My first twenty years of trading I kept two journals, one for the signals and the other for emotions and what little voice was saying what I should do, but didn't. Eventually I used columns and figured out I had reoccurring emotional thoughts and through time I found that what I saw was over 90 % of the time, I was wrong of what I saw after I was in a trade. I actually thought for a very long time that 'they" would force the market to devise price bars to make me feel in a certain way, LOL. I became very good at "feeling" when it was BMW trade/stay longer or let's end the trade early to save a little. But what I became good at was just keeping journals going and not do what emotions were saying and instead, form rules that I could back test but were based on my emotions. So like on the "runners" when I get the BMW feeling, instead of canceling stops, more prone to get out. When I get the feeling to end trade early-add contracts and risk much smaller. Developed Time stops to get to breakeven plus one tick based on winning trades to get to breakeven.

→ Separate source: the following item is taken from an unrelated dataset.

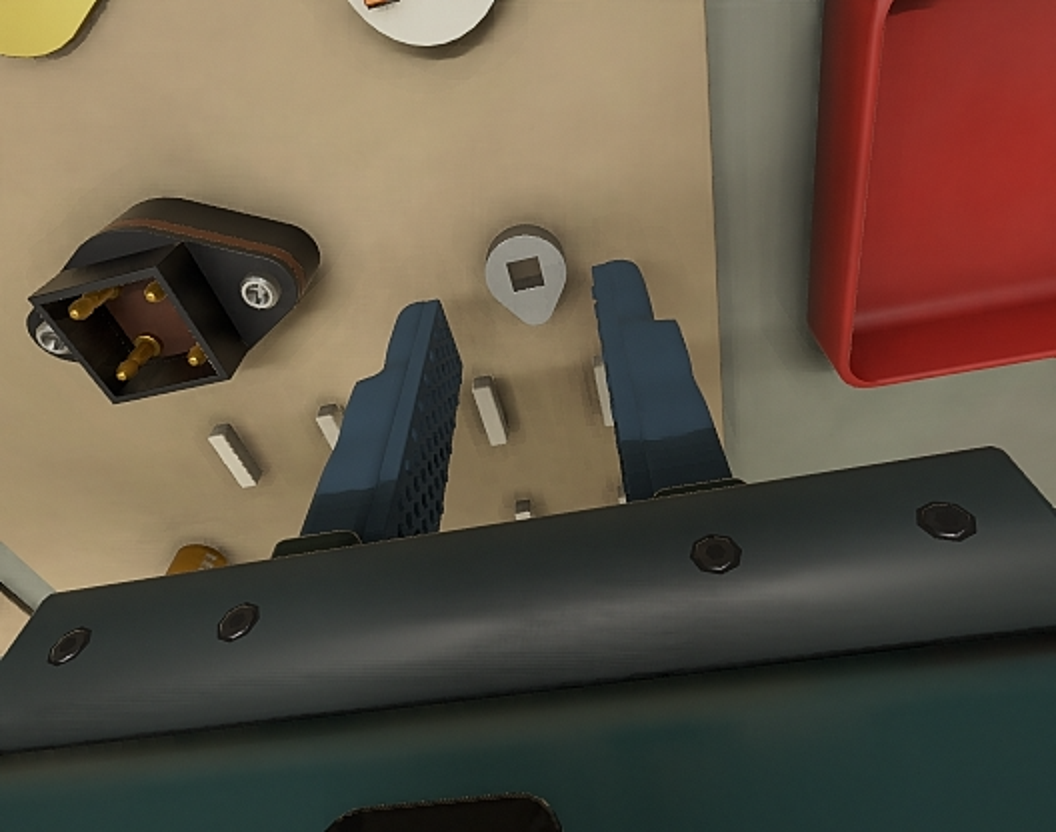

Time stops made a huge difference for me. Those commissions really add up, so getting that plus one or two ticks on breakeven trades cut out the commissions altogether after awhile.
I notice on your charts when you enter in "wave 3" of course you do well, but getting in late are losses. I have trouble understanding what you identify trend to be?
One thing I discovered long ago was so many ticks beyond recent pivot to be continuation of trend or if less than that "number of ticks" was good possibility of reversion to the mean and trend trades not to be taken.